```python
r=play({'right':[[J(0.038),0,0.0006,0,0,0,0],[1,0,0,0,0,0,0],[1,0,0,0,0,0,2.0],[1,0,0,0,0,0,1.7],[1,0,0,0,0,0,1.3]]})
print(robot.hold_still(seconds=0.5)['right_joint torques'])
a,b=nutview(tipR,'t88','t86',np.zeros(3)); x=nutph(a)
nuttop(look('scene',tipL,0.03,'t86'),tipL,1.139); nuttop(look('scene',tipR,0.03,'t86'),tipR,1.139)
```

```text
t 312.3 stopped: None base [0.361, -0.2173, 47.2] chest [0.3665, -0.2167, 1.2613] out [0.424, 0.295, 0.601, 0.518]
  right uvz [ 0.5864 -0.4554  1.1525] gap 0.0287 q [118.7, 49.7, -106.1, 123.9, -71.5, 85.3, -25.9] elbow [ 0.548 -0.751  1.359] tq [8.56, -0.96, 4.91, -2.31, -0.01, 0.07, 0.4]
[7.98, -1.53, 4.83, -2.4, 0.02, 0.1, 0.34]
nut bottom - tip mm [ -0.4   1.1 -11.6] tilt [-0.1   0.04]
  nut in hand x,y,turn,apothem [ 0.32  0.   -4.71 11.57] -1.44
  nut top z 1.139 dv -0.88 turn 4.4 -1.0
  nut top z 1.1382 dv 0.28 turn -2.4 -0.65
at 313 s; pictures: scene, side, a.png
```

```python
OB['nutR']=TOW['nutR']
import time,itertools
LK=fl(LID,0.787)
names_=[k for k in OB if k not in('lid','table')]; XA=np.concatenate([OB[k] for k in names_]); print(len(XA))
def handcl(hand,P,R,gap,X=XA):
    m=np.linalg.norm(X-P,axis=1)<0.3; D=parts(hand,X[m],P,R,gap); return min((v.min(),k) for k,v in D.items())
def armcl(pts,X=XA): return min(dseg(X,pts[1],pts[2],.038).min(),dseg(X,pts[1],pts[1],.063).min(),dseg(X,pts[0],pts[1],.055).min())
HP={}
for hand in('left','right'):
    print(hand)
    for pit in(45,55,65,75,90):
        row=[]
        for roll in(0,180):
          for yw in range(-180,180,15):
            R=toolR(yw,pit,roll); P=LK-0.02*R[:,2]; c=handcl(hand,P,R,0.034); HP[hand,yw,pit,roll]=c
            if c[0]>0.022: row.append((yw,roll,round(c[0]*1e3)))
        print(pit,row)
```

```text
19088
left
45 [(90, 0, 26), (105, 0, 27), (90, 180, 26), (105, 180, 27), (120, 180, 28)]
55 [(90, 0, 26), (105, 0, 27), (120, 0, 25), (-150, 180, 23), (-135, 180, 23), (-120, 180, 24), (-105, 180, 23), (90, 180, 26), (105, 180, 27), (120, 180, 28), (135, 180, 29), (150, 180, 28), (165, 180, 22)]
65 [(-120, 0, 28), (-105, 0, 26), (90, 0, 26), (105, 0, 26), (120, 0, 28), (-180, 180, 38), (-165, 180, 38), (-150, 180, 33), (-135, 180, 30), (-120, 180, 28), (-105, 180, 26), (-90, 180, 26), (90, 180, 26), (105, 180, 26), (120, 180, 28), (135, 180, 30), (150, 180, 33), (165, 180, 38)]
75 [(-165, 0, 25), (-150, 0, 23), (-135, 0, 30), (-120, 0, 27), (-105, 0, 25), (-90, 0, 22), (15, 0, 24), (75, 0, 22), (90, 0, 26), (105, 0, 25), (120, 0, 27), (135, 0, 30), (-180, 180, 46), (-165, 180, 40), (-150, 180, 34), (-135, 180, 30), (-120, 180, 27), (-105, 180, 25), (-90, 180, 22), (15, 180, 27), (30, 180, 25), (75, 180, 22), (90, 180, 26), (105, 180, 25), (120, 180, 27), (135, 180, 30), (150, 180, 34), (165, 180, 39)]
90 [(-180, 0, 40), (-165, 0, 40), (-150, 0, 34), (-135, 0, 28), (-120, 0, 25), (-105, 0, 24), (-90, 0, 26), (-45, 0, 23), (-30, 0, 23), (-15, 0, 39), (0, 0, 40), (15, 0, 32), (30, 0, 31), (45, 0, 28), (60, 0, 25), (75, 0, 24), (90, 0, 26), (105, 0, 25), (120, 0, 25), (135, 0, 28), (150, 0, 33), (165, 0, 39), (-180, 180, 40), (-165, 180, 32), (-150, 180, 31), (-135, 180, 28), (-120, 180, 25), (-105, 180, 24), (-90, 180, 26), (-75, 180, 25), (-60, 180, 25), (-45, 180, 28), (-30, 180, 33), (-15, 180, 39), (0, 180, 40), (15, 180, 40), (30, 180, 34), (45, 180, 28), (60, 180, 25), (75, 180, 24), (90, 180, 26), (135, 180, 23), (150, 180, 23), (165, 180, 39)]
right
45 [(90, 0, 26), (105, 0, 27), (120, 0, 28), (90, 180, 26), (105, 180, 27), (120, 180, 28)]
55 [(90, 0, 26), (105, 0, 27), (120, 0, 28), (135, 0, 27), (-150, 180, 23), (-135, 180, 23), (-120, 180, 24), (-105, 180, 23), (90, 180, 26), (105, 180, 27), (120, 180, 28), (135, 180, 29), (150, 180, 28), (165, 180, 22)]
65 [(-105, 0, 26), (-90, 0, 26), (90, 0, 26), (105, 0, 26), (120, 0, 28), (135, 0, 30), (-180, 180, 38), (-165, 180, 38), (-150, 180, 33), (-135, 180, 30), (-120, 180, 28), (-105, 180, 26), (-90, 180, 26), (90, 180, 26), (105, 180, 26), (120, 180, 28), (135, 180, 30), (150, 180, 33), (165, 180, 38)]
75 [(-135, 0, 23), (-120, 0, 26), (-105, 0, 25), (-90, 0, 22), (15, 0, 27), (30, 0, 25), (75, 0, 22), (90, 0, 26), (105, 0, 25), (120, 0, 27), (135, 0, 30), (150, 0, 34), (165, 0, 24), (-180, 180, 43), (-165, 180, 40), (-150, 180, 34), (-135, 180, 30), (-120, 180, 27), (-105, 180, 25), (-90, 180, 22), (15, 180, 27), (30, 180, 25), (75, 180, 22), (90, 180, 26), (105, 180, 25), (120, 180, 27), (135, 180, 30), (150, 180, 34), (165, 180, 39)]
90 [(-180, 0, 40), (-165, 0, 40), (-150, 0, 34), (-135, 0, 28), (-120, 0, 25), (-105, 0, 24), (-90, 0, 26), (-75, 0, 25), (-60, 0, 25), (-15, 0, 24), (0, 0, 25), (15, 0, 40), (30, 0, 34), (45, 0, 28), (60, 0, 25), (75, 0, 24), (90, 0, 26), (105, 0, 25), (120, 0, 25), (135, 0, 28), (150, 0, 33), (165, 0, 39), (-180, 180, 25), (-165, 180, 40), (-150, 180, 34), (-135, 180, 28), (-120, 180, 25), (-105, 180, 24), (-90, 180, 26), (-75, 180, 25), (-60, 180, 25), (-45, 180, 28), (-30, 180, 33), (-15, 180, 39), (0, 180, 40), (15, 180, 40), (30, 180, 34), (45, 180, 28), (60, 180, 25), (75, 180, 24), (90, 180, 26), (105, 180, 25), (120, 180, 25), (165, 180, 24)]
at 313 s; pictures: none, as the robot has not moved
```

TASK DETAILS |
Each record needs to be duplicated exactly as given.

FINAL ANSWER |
```python
r=play({'right':[[J(0.038),0,0.0006,0,0,0,0],[1,0,0,0,0,0,0],[1,0,0,0,0,0,2.0],[1,0,0,0,0,0,1.7],[1,0,0,0,0,0,1.3]]})
print(robot.hold_still(seconds=0.5)['right_joint torques'])
a,b=nutview(tipR,'t88','t86',np.zeros(3)); x=nutph(a)
nuttop(look('scene',tipL,0.03,'t86'),tipL,1.139); nuttop(look('scene',tipR,0.03,'t86'),tipR,1.139)
```

```text
t 312.3 stopped: None base [0.361, -0.2173, 47.2] chest [0.3665, -0.2167, 1.2613] out [0.424, 0.295, 0.601, 0.518]
  right uvz [ 0.5864 -0.4554  1.1525] gap 0.0287 q [118.7, 49.7, -106.1, 123.9, -71.5, 85.3, -25.9] elbow [ 0.548 -0.751  1.359] tq [8.56, -0.96, 4.91, -2.31, -0.01, 0.07, 0.4]
[7.98, -1.53, 4.83, -2.4, 0.02, 0.1, 0.34]
nut bottom - tip mm [ -0.4   1.1 -11.6] tilt [-0.1   0.04]
  nut in hand x,y,turn,apothem [ 0.32  0.   -4.71 11.57] -1.44
  nut top z 1.139 dv -0.88 turn 4.4 -1.0
  nut top z 1.1382 dv 0.28 turn -2.4 -0.65
at 313 s; pictures: scene, side, a.png
```

```python
OB['nutR']=TOW['nutR']
import time,itertools
LK=fl(LID,0.787)
names_=[k for k in OB if k not in('lid','table')]; XA=np.concatenate([OB[k] for k in names_]); print(len(XA))
def handcl(hand,P,R,gap,X=XA):
    m=np.linalg.norm(X-P,axis=1)<0.3; D=parts(hand,X[m],P,R,gap); return min((v.min(),k) for k,v in D.items())
def armcl(pts,X=XA): return min(dseg(X,pts[1],pts[2],.038).min(),dseg(X,pts[1],pts[1],.063).min(),dseg(X,pts[0],pts[1],.055).min())
HP={}
for hand in('left','right'):
    print(hand)
    for pit in(45,55,65,75,90):
        row=[]
        for roll in(0,180):
          for yw in range(-180,180,15):
            R=toolR(yw,pit,roll); P=LK-0.02*R[:,2]; c=handcl(hand,P,R,0.034); HP[hand,yw,pit,roll]=c
            if c[0]>0.022: row.append((yw,roll,round(c[0]*1e3)))
        print(pit,row)
```

```text
19088
left
45 [(90, 0, 26), (105, 0, 27), (90, 180, 26), (105, 180, 27), (120, 180, 28)]
55 [(90, 0, 26), (105, 0, 27), (120, 0, 25), (-150, 180, 23), (-135, 180, 23), (-120, 180, 24), (-105, 180, 23), (90, 180, 26), (105, 180, 27), (120, 180, 28), (135, 180, 29), (150, 180, 28), (165, 180, 22)]
65 [(-120, 0, 28), (-105, 0, 26), (90, 0, 26), (105, 0, 26), (120, 0, 28), (-180, 180, 38), (-165, 180, 38), (-150, 180, 33), (-135, 180, 30), (-120, 180, 28), (-105, 180, 26), (-90, 180, 26), (90, 180, 26), (105, 180, 26), (120, 180, 28), (135, 180, 30), (150, 180, 33), (165, 180, 38)]
75 [(-165, 0, 25), (-150, 0, 23), (-135, 0, 30), (-120, 0, 27), (-105, 0, 25), (-90, 0, 22), (15, 0, 24), (75, 0, 22), (90, 0, 26), (105, 0, 25), (120, 0, 27), (135, 0, 30), (-180, 180, 46), (-165, 180, 40), (-150, 180, 34), (-135, 180, 30), (-120, 180, 27), (-105, 180, 25), (-90, 180, 22), (15, 180, 27), (30, 180, 25), (75, 180, 22), (90, 180, 26), (105, 180, 25), (120, 180, 27), (135, 180, 30), (150, 180, 34), (165, 180, 39)]
90 [(-180, 0, 40), (-165, 0, 40), (-150, 0, 34), (-135, 0, 28), (-120, 0, 25), (-105, 0, 24), (-90, 0, 26), (-45, 0, 23), (-30, 0, 23), (-15, 0, 39), (0, 0, 40), (15, 0, 32), (30, 0, 31), (45, 0, 28), (60, 0, 25), (75, 0, 24), (90, 0, 26), (105, 0, 25), (120, 0, 25), (135, 0, 28), (150, 0, 33), (165, 0, 39), (-180, 180, 40), (-165, 180, 32), (-150, 180, 31), (-135, 180, 28), (-120, 180, 25), (-105, 180, 24), (-90, 180, 26), (-75, 180, 25), (-60, 180, 25), (-45, 180, 28), (-30, 180, 33), (-15, 180, 39), (0, 180, 40), (15, 180, 40), (30, 180, 34), (45, 180, 28), (60, 180, 25), (75, 180, 24), (90, 180, 26), (135, 180, 23), (150, 180, 23), (165, 180, 39)]
right
45 [(90, 0, 26), (105, 0, 27), (120, 0, 28), (90, 180, 26), (105, 180, 27), (120, 180, 28)]
55 [(90, 0, 26), (105, 0, 27), (120, 0, 28), (135, 0, 27), (-150, 180, 23), (-135, 180, 23), (-120, 180, 24), (-105, 180, 23), (90, 180, 26), (105, 180, 27), (120, 180, 28), (135, 180, 29), (150, 180, 28), (165, 180, 22)]
65 [(-105, 0, 26), (-90, 0, 26), (90, 0, 26), (105, 0, 26), (120, 0, 28), (135, 0, 30), (-180, 180, 38), (-165, 180, 38), (-150, 180, 33), (-135, 180, 30), (-120, 180, 28), (-105, 180, 26), (-90, 180, 26), (90, 180, 26), (105, 180, 26), (120, 180, 28), (135, 180, 30), (150, 180, 33), (165, 180, 38)]
75 [(-135, 0, 23), (-120, 0, 26), (-105, 0, 25), (-90, 0, 22), (15, 0, 27), (30, 0, 25), (75, 0, 22), (90, 0, 26), (105, 0, 25), (120, 0, 27), (135, 0, 30), (150, 0, 34), (165, 0, 24), (-180, 180, 43), (-165, 180, 40), (-150, 180, 34), (-135, 180, 30), (-120, 180, 27), (-105, 180, 25), (-90, 180, 22), (15, 180, 27), (30, 180, 25), (75, 180, 22), (90, 180, 26), (105, 180, 25), (120, 180, 27), (135, 180, 30), (150, 180, 34), (165, 180, 39)]
90 [(-180, 0, 40), (-165, 0, 40), (-150, 0, 34), (-135, 0, 28), (-120, 0, 25), (-105, 0, 24), (-90, 0, 26), (-75, 0, 25), (-60, 0, 25), (-15, 0, 24), (0, 0, 25), (15, 0, 40), (30, 0, 34), (45, 0, 28), (60, 0, 25), (75, 0, 24), (90, 0, 26), (105, 0, 25), (120, 0, 25), (135, 0, 28), (150, 0, 33), (165, 0, 39), (-180, 180, 25), (-165, 180, 40), (-150, 180, 34), (-135, 180, 28), (-120, 180, 25), (-105, 180, 24), (-90, 180, 26), (-75, 180, 25), (-60, 180, 25), (-45, 180, 28), (-30, 180, 33), (-15, 180, 39), (0, 180, 40), (15, 180, 40), (30, 180, 34), (45, 180, 28), (60, 180, 25), (75, 180, 24), (90, 180, 26), (105, 180, 25), (120, 180, 25), (165, 180, 24)]
at 313 s; pictures: none, as the robot has not moved
```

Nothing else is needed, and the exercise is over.